Having shown by these citations that Goldwin Smith is not indifferent to the æsthetic influence of the cathedrals, I wish now to quote from him a final paragraph which states very well the practical point to which I referred in the outset:

Their Romanizing Tendency.

"The cathedral and the parish church belong to the present as well as to the past. Indeed, they have been recently exerting a peculiar influence over the present, for there can be no doubt that the spell of their beauty and their adaptation, as places of [Roman] Catholic devotion, to the Ritualistic rather than to the Protestant form of worship have had a great effect in producing the Neo-Catholic reaction of the last half century. Creations of the religious genius of the Middle Ages, they have been potent missionaries of the mediæval faith."

I wish to call special attention to this ominous feature of the influence of English cathedrals upon the forms, and thus eventually upon the spirit, of Christian worship. I am not unsusceptible, I think, to the glorious beauty of these stately buildings, or the spell of their exquisite music, or the fascination of their spectacular forms of worship. I shall never forget the solemn impression made upon my mind the first time I ever entered a great cathedral, when, at Chester, I stepped from the broad glare of outer sunshine into the cool, dim light of the minster, and heard the choir of white-robed, sweet-voiced boys responding with a prolonged, musical "A-men," accompanied by the great organ, as the priest intoned the English service. But I am clear, nevertheless, that Goldwin Smith is right in saying that by their adaptation to the ritualistic rather than the Protestant form of worship the cathedrals have been potent missionaries of the mediæval faith.

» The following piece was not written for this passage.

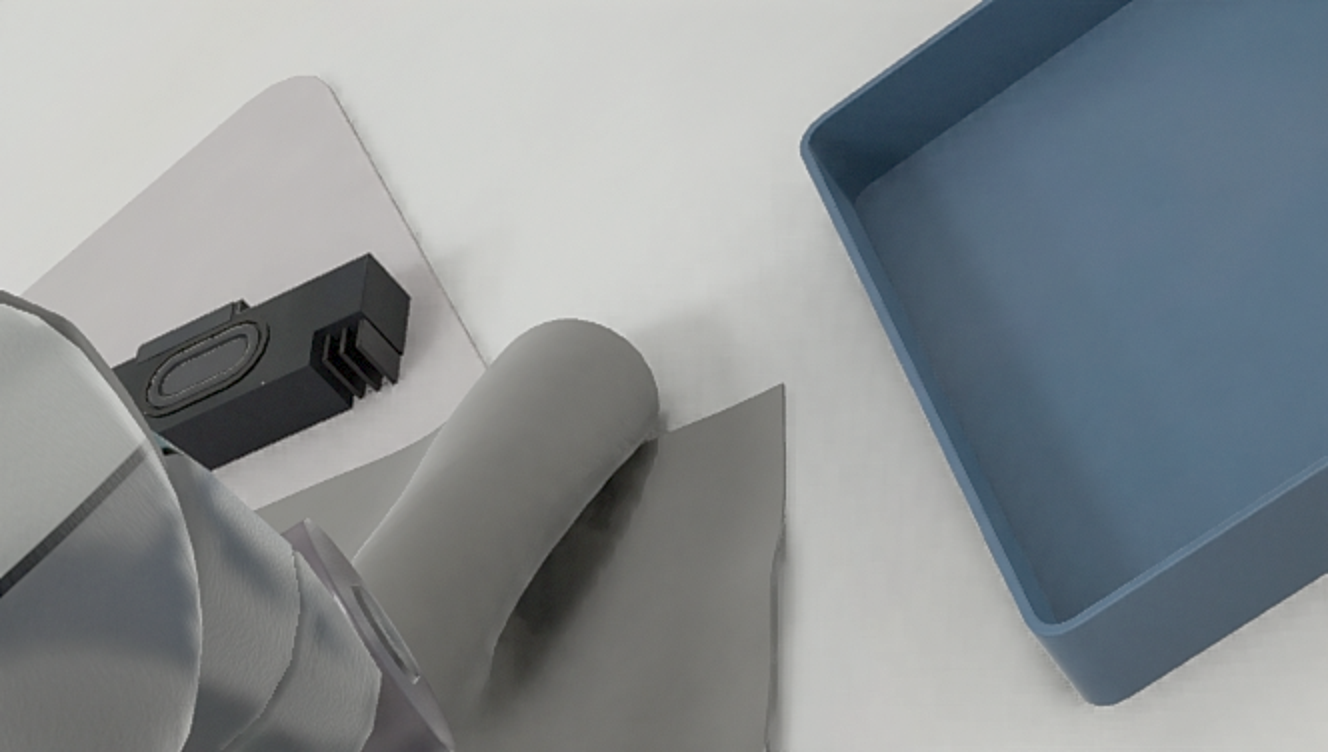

The Roman Catholic ideal of Christian worship is very different from that of Protestants. Its functionary is a priest, who offers sacrifice, and performs the ceremonies of an elaborate ritual. Its appeal is chiefly to the senses and the æsthetic sensibilities. Protestants, on the other hand, hold that the minister is not a priest, but a teacher; his function is not the performance of ceremonies, but the inculcation of truth. The truly Protestant churches appeal chiefly to the mind rather than to the senses, they rely upon ideas rather than ceremonies, because they know that only by the intelligent apprehension of truth can the spiritual life be really nourished and developed. In a Romish church the central thing is the altar. In a Protestant church the central thing is the pulpit. In short, Romish churches are built for ceremonies, and Protestant churches for preaching. The cathedrals were erected as Romish churches. There was little or no thought of their being used for preaching. They were erected as expressions in stone of religious aspiration; they are "frozen music"; they are places for processions, and incense, and altars, and pictures, and vestments, and chants, but they are not adapted to preaching. They are too large, for one thing. No man could make himself heard throughout some of them. Nor was it intended that he should.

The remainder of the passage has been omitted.